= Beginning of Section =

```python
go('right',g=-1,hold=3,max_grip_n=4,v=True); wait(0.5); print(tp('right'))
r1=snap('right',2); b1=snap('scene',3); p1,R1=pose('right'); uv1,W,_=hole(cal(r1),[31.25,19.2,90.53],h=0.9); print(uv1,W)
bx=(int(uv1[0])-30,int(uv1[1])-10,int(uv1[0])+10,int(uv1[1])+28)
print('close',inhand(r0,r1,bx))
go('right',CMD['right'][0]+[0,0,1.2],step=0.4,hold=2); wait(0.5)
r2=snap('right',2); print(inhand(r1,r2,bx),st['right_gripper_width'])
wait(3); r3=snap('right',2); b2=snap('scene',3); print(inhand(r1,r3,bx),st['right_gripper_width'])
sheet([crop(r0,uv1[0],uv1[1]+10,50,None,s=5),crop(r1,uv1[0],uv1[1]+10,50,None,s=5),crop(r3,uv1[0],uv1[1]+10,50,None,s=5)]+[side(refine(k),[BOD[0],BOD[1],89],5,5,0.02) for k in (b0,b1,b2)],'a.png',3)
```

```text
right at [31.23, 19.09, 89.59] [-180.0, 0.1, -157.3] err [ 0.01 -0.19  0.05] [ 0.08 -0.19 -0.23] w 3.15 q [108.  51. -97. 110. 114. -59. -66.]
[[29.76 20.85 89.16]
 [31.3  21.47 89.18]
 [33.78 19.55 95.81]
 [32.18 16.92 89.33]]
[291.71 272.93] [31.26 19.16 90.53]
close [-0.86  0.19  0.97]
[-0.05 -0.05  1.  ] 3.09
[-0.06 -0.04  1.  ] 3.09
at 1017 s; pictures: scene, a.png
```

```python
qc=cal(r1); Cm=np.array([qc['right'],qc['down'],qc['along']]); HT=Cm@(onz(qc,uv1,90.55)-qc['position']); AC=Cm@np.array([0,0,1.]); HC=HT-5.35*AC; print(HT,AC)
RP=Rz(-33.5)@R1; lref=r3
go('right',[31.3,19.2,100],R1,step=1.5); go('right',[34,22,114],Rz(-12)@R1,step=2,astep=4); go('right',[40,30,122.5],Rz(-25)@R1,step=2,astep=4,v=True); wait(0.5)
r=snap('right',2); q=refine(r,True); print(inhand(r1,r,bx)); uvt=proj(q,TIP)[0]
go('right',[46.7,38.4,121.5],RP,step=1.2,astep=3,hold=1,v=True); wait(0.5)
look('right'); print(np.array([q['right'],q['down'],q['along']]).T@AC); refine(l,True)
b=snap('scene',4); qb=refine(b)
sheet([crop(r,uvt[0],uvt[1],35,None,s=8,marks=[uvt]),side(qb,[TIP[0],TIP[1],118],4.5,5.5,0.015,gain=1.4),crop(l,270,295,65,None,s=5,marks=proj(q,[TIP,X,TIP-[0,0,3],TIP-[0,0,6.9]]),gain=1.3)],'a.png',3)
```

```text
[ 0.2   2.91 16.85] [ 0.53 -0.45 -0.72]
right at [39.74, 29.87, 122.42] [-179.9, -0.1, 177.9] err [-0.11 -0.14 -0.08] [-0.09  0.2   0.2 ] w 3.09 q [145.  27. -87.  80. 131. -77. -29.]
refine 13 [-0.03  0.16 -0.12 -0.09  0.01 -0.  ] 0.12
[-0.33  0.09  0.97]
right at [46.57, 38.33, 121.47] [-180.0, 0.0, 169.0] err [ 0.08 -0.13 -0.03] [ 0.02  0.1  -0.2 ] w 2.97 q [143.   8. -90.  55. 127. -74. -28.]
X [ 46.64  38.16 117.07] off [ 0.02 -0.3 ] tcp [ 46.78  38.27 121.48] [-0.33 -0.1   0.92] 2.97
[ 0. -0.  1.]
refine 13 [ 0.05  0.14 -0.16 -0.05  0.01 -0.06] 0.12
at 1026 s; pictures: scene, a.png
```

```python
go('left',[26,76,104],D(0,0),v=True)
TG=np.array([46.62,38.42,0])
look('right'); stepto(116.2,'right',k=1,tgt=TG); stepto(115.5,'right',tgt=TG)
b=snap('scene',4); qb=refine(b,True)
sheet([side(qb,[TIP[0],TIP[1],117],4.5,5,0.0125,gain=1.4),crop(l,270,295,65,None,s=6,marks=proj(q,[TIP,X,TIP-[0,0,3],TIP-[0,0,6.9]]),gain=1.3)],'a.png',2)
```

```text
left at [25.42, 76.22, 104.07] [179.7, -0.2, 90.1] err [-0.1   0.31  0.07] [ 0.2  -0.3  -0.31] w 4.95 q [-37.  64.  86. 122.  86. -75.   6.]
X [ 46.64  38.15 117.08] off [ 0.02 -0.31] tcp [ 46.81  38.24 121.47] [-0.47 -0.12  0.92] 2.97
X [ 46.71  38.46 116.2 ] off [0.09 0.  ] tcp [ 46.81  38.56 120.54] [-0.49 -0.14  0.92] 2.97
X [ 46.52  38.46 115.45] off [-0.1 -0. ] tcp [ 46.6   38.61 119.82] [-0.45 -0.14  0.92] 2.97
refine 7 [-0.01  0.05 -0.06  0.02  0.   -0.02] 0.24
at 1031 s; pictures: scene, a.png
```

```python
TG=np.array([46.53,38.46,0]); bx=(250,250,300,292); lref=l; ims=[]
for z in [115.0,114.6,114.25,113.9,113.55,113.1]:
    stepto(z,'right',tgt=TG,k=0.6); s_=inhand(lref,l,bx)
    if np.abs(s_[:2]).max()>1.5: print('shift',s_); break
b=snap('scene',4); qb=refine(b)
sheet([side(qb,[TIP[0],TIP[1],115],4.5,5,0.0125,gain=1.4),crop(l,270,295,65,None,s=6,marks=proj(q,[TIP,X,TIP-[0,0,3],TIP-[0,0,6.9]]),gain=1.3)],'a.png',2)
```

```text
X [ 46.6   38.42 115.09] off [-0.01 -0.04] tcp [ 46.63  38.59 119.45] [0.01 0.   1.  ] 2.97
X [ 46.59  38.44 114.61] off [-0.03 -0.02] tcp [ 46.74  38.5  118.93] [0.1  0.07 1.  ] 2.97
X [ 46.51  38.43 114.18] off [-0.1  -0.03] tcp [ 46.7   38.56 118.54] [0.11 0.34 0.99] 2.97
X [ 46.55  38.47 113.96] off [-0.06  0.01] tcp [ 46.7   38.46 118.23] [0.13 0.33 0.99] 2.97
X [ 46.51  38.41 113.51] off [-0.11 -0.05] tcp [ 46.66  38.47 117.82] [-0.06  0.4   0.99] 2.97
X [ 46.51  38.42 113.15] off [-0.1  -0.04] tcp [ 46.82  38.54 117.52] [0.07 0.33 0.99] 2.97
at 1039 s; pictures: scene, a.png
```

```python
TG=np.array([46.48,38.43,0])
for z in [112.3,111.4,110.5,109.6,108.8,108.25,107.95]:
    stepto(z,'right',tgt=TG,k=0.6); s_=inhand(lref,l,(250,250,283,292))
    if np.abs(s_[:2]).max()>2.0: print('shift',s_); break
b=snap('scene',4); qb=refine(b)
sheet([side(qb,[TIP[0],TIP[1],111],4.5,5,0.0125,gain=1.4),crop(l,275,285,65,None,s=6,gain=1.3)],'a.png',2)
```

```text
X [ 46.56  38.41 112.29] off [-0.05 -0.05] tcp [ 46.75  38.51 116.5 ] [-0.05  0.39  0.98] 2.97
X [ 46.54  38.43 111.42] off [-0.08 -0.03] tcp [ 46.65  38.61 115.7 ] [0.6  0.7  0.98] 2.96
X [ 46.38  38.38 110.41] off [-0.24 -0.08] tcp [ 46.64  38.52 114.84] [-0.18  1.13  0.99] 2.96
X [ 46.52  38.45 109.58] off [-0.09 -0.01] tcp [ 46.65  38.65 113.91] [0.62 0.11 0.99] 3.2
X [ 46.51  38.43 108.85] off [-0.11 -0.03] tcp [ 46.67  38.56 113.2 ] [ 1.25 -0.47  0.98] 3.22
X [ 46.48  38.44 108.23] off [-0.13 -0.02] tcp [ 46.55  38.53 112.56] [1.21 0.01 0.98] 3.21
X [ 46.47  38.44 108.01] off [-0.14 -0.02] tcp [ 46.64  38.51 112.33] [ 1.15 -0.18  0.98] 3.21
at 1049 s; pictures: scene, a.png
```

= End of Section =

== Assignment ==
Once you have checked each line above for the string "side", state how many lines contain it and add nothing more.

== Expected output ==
5